Now very early in the morning, he came again into the temple, and all the people came to him, and he sat down and taught them.
3 Nu brachten schriftgeleerden en farizeën een vrouw naar Hem toe, die op overspel was betrapt; ze plaatsten haar in de kring,
Then the scribes and the Pharisees brought a woman taken in adultery, and having set her in the midst,
4 en zeiden tot Hem: Meester, deze vrouw is op heterdaad van overspel betrapt.
they said to him, "Teacher, we found this woman in adultery, in the very act.
5 Nu heeft Moses ons in de Wet geboden, dergelijke vrouwen te stenigen. Wat zegt Gij nu?
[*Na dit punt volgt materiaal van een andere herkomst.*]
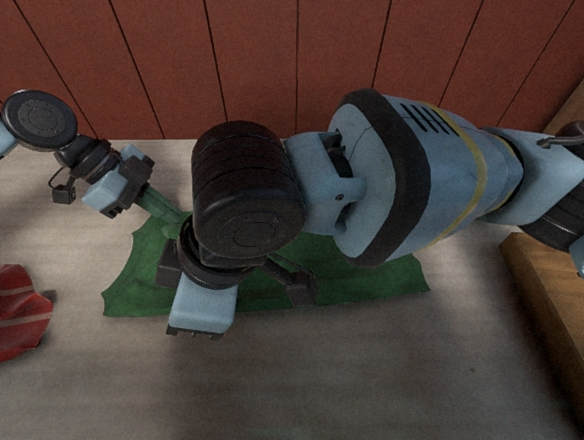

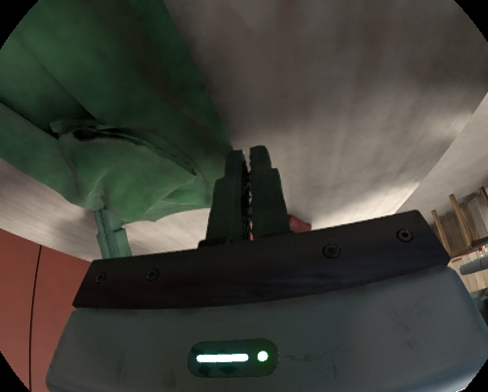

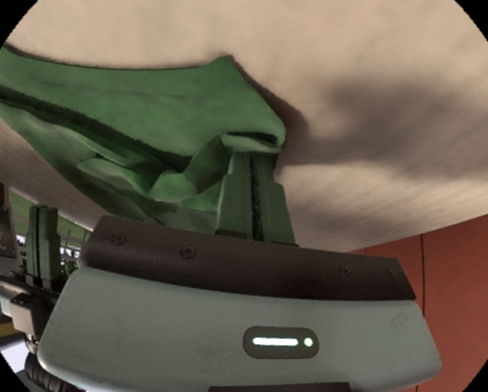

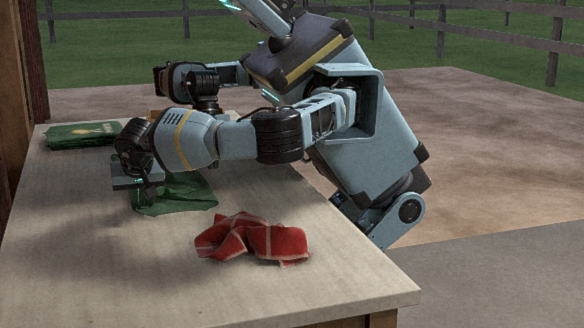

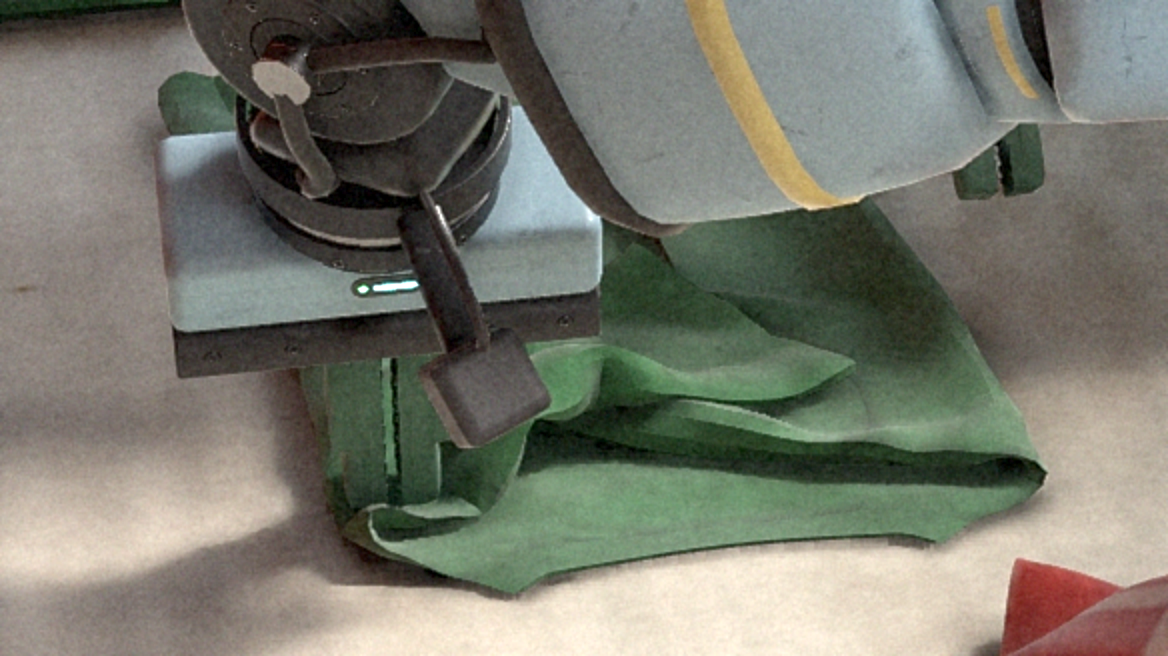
Now in the Law, Moses commanded us to stone such. So what do you say?"
6 Dit zeiden ze, om Hem een strik te spannen, en tegen Hem een aanklacht te hebben. Maar Jesus boog Zich voorover, en schreef met de vinger op de grond.
Now they said this to test him, that they might have something to accuse him of. But Jesus stooped down, and wrote on the ground with his finger.
7 En toen ze aanhielden met vragen, richtte Hij Zich op, en sprak tot hen: Wie van u zonder zonde is, werpe de eerste steen op haar!
But when they continued asking him, he looked up and said to them, "He who is without sin among you, let him throw the first stone at her."
8 Weer boog Hij Zich voorover, en schreef op de grond.
Again he stooped down, and with his finger wrote on the ground.
9 Toen ze dit hoorden, gingen ze heen, de een na den ander, maar de oudsten het eerst; en Jesus bleef alleen, de vrouw nog steeds in de kring.
But when they heard it, they went out one by one, beginning from the oldest, even to the last, and he was left alone with the woman where she was, in the middle.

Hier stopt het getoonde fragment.